Anyway, this morning, playing with my Blood Elf, I got myself asking “what the hell is this ‘dead scar’ in the middle of the map?” And the answer was easy to find on WowWiki. And, to my surprise, they have a pretty good explanation for that.

Which also made me think about the whole WoW lore. I mean, it is not the first time I got impressed by the richness of the lore. When I was playing with a Draenei and doing all the chained quests one right after the another, I got a pretty good idea of the events from the arrival of the Draenei to Azeroth, to the beginnings of the alliance between humans, elfs and dwarfs and the draenei. And the way the quests were designed makes this easy to get, as long as you follow them in order.

Before WoW, I used to play GuildWars.

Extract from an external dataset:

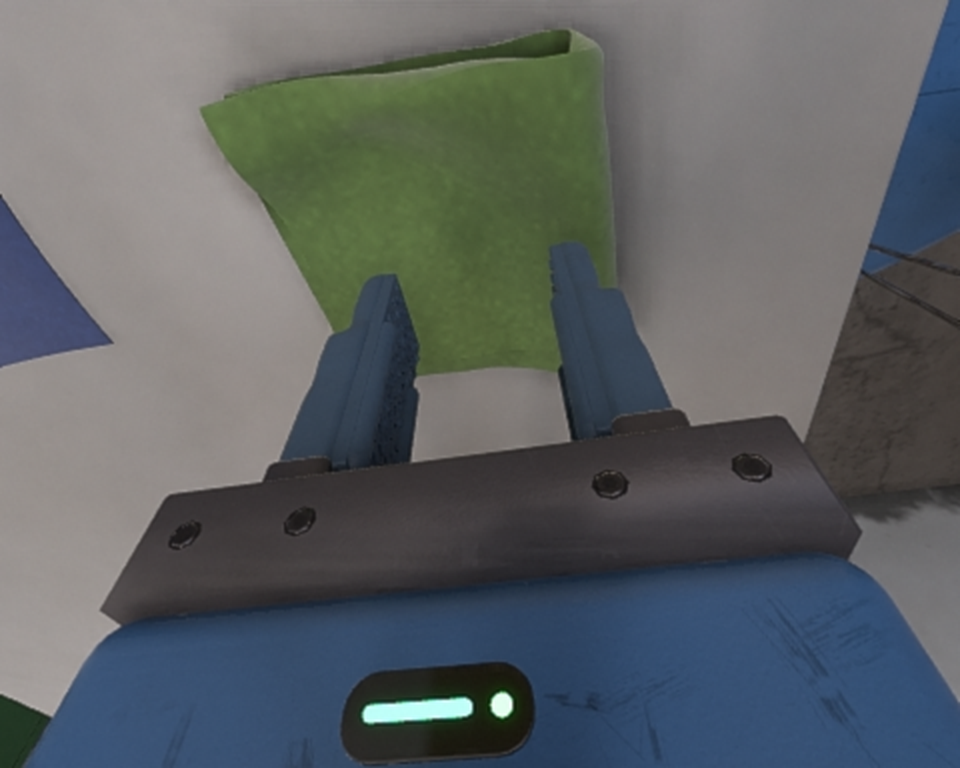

The way GuildWars works is quite the same way WoW works, except that the quests are designed to be done in just one place, then you have to complete a special quest, a “mission” in GuildWars-lingo, then you move to the next area, do more quests, open the mission and so on. It forces you to follow the lore, to learn what did happen in there.

In a way, like Gerald once told me, things get a complete different perspective when you realize that everything your character is is just a few numbers in a database. That’s the way I feel about most people who play WoW: they are just fighting the numbers in the database, not following a story where you play a character on it. They are munchkins, not RPGers.

PS: Isn’t it cool that the two androids in the Star Trek universe make a nice subject?